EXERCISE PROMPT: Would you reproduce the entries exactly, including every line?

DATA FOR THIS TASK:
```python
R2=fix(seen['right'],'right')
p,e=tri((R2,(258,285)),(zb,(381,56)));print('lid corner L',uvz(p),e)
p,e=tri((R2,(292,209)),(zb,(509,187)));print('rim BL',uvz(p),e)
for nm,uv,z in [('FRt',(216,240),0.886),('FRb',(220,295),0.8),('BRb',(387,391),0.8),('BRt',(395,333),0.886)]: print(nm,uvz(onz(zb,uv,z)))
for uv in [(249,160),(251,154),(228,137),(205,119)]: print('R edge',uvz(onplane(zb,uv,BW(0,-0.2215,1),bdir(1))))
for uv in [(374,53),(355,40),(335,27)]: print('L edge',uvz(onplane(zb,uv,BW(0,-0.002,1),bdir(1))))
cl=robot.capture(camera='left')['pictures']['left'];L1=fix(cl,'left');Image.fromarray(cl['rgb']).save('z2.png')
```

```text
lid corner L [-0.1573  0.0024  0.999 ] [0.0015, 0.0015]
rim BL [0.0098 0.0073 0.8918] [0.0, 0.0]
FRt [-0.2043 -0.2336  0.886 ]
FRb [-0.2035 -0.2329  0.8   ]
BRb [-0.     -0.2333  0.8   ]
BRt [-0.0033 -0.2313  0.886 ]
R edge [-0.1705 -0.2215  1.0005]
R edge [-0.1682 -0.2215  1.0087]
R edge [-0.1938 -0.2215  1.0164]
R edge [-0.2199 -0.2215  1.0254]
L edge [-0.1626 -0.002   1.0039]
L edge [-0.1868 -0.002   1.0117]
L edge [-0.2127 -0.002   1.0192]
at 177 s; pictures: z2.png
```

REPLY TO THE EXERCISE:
```python
R2=fix(seen['right'],'right')
p,e=tri((R2,(258,285)),(zb,(381,56)));print('lid corner L',uvz(p),e)
p,e=tri((R2,(292,209)),(zb,(509,187)));print('rim BL',uvz(p),e)
for nm,uv,z in [('FRt',(216,240),0.886),('FRb',(220,295),0.8),('BRb',(387,391),0.8),('BRt',(395,333),0.886)]: print(nm,uvz(onz(zb,uv,z)))
for uv in [(249,160),(251,154),(228,137),(205,119)]: print('R edge',uvz(onplane(zb,uv,BW(0,-0.2215,1),bdir(1))))
for uv in [(374,53),(355,40),(335,27)]: print('L edge',uvz(onplane(zb,uv,BW(0,-0.002,1),bdir(1))))
cl=robot.capture(camera='left')['pictures']['left'];L1=fix(cl,'left');Image.fromarray(cl['rgb']).save('z2.png')
```

```text
lid corner L [-0.1573  0.0024  0.999 ] [0.0015, 0.0015]
rim BL [0.0098 0.0073 0.8918] [0.0, 0.0]
FRt [-0.2043 -0.2336  0.886 ]
FRb [-0.2035 -0.2329  0.8   ]
BRb [-0.     -0.2333  0.8   ]
BRt [-0.0033 -0.2313  0.886 ]
R edge [-0.1705 -0.2215  1.0005]
R edge [-0.1682 -0.2215  1.0087]
R edge [-0.1938 -0.2215  1.0164]
R edge [-0.2199 -0.2215  1.0254]
L edge [-0.1626 -0.002   1.0039]
L edge [-0.1868 -0.002   1.0117]
L edge [-0.2127 -0.002   1.0192]
at 177 s; pictures: z2.png
```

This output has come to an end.